雲陽公主挑眉淺哂:“小妹哪是幹預政事,隻是不想因某些人的私心引發天朝震蕩而已。難道二皇兄當真執意將諶家下獄?使父皇一向倚賴的重臣因莫須有的罪名淪成階下之囚?也使諸人對父皇看人察人的眼光產生懷疑?”

左相杜昌晉恭身出列:“皇上,公主所言極是。事關朝廷重臣,的確不可輕率行事。”

臣子發言,天熙帝相待已久。“以卿之見呢?”

“為示天恩寬宏,可勒令諶家上下老小幾百口人自今日起,不得離京一人。”

忠親王駁斥:“左相大人,諶家上下武功高強,若此間逃逸,誰能承擔此責?”失策。

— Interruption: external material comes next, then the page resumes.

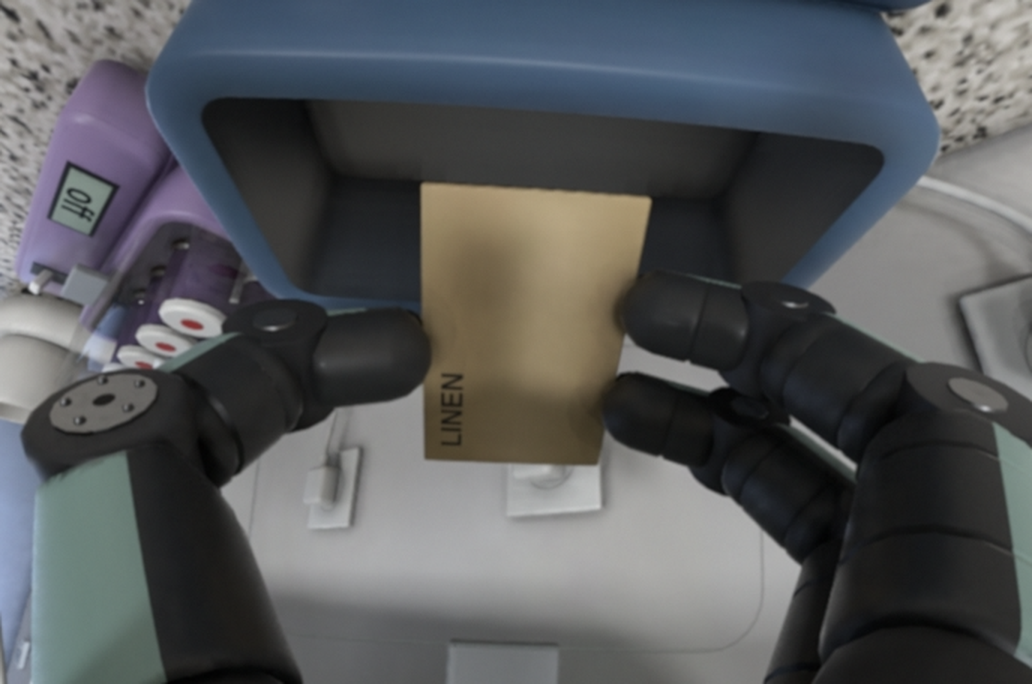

偏寵春葉,縱然有其貌美柔媚,知情識趣因素涵內。而泰半原因,是為誘發其對孝親王恨意,為己所用。不想,將正妃杜蔚惹得生惱,連帶亦與愛女心切的左相屢起齟齬。本以為多年夫妻,杜蔚的惱怨不日消散,而這左相也隻是一時意氣,待厘清權益從屬,斷不會為下唇亡齒寒的蠢事,但眼下之見,自己的這反調,左相是唱定了。

“老臣願以身家性命擔保,雲伯侯家不會走失一人。若不然,老臣親斫老臣這顆項上人頭!”

“臣等也願以身家性命擔保。”肆、武、衛三族之首齊聲叩首。

七皇子傅湛甩袖冷噱:“你們四家族連根連節,誰知肆家這謀反之罪你們有沒有份?自己都嫌疑難逃了,還為他人擔保……”

“老七!”太子傅涵橫目而來。七皇子不甘咽聲。

“父皇,兒臣以為左相的提議最為適當,兒臣也願為雲伯侯舉府擔保。”

“既如此,將人犯入獄!太子,此案交由你親督,刑部、大理寺盡快將案果報與朕知!”天熙帝龍袖大揮,就此底定。